TVアニメ「リトルウィッチアカデミア」VOL.9 DVD (初回生産限定版)

 トリガーもまた、10年代に印象的な仕事を残した制作会社だろう。ガイナックスから独立した大塚雅彦今石洋之らが同社を設立したのが2011年。以降、今石は『キルラキル』(2013年)、『プロメア』(2019年)などの監督を務めたが、わたくしとしては『天元突破グレンラガン』を超えるテンションの作品はつくりえていない、という気がする。一方で、吉成曜によるテレビアニメ初監督作品であるリトルウィッチアカデミア(2017年)は、ガイナックスのある部分を見事に継承し、そうしたうえで新たな方向性を開拓していったという意味で、トリガーという会社の存在価値を見事に証明した作品であったと思う。
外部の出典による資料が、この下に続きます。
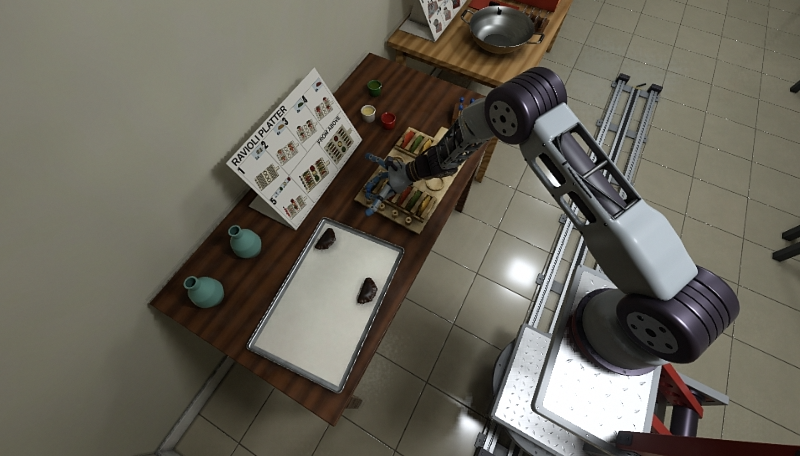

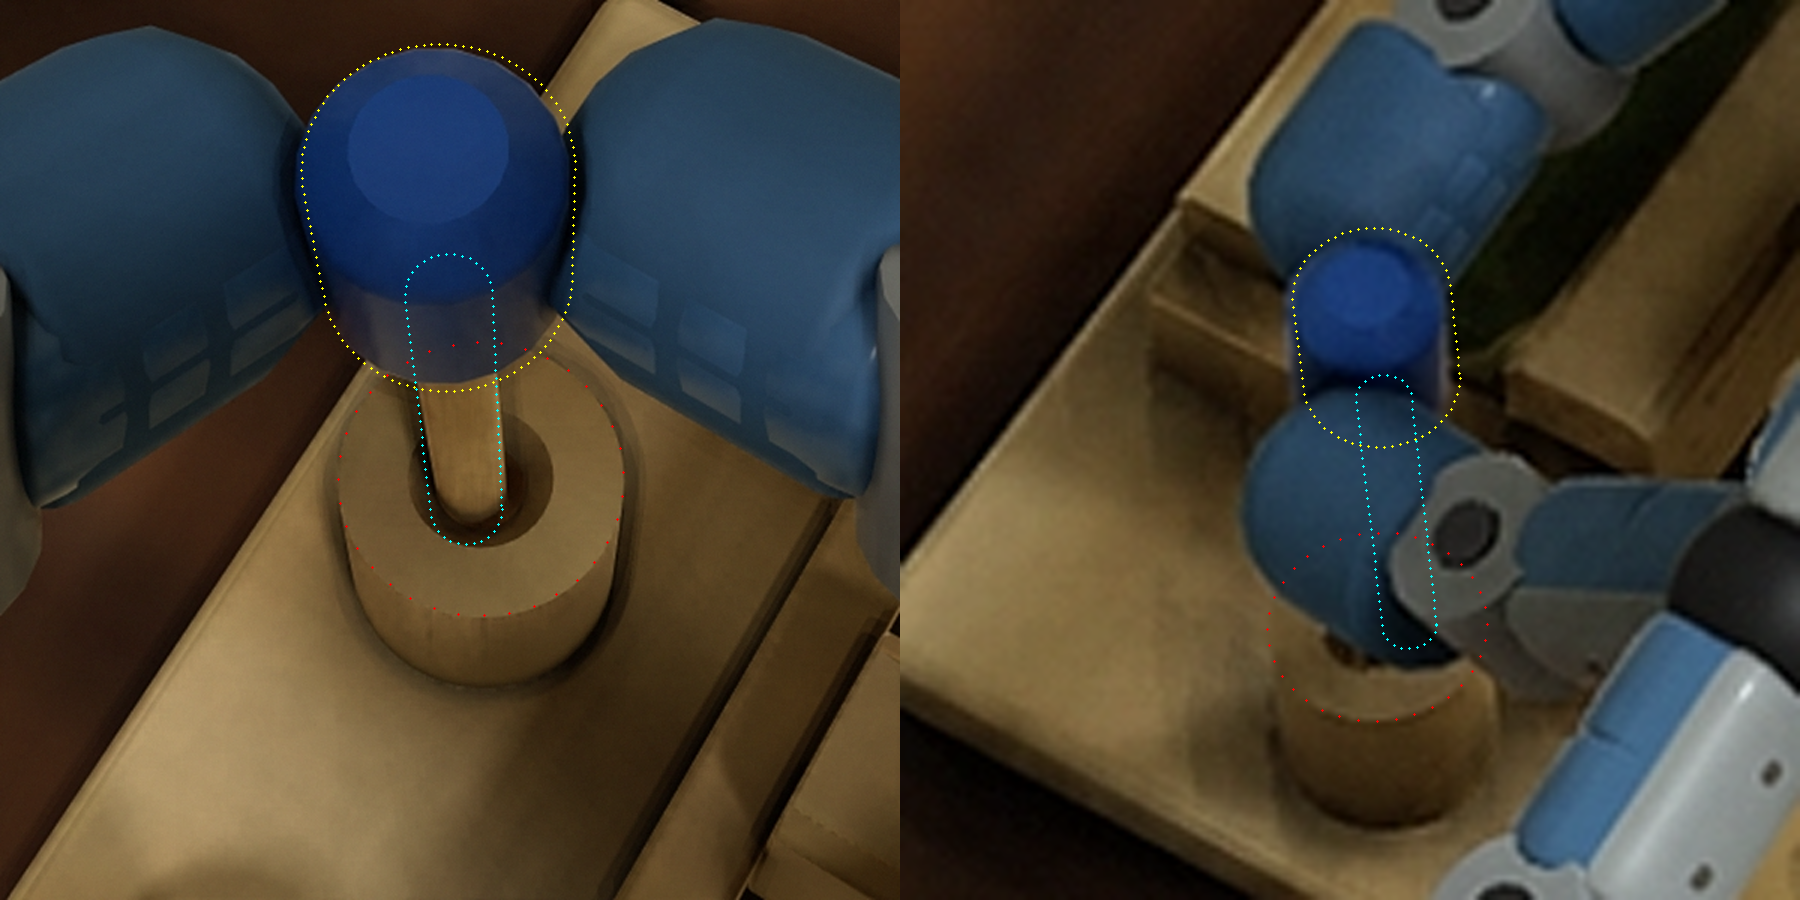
次のディケイドで、わたくしなどが想像もしないようなアニメをきっとつくってくれるはずだ、と信ずる。

 

#1 テニスサークル「キューピット」

 10年代にハイクオリティな作品を継続してつくり続けた監督の一人が、湯浅政明であることは論をまたない。2010年の『四畳半神話大系』にはじまり、2014年の『ピンポン THE ANIMATION』、そして新たに制作会社サイエンスSARUを立ち上げて劇場に殴り込みをかけた『夜は短し歩けよ乙女』・『夜明け告げるルーのうた』(いずれも2017年)、Netflixで配信された『DEVILMAN crybaby』(2018年)と、とりわけ10年代後半の精力的な仕事ぶりが目立つが、あえて一本選ぶならば四畳半神話大系(2010年)。森見登美彦による原作にオリジナルの挿話を大胆に加え、奇妙な大学生のユートピアとしての不可思議な京都を見事に成立せしめ、とにもかくにも「部屋の外に出る」ことが肝要なのだと我々に教えるこの作品は、一話完結で並行世界を移動していく形式がテレビアニメというフォーマットと見事に調和していたように思う。『ピンポン』・『デビルマン』いずれも「いまアニメ化するの?」という野暮なつっこみなど粉々に砕く強度をもった力作だし、『夜明け告げるルーのうた』以降『きみと波にのれたら』に通底する、災後の時代と正面から向き合うテーマ設定を高く買いたいが、肩に力を抜いて我々それぞれ不如意の人生をともに歩いてくれるような味わいの『四畳半神話大系』が、わたくしはやはり好きなのです。

 

GATCHAMAN CROWDS SPECIAL PRICE EDITION [Blu-ray]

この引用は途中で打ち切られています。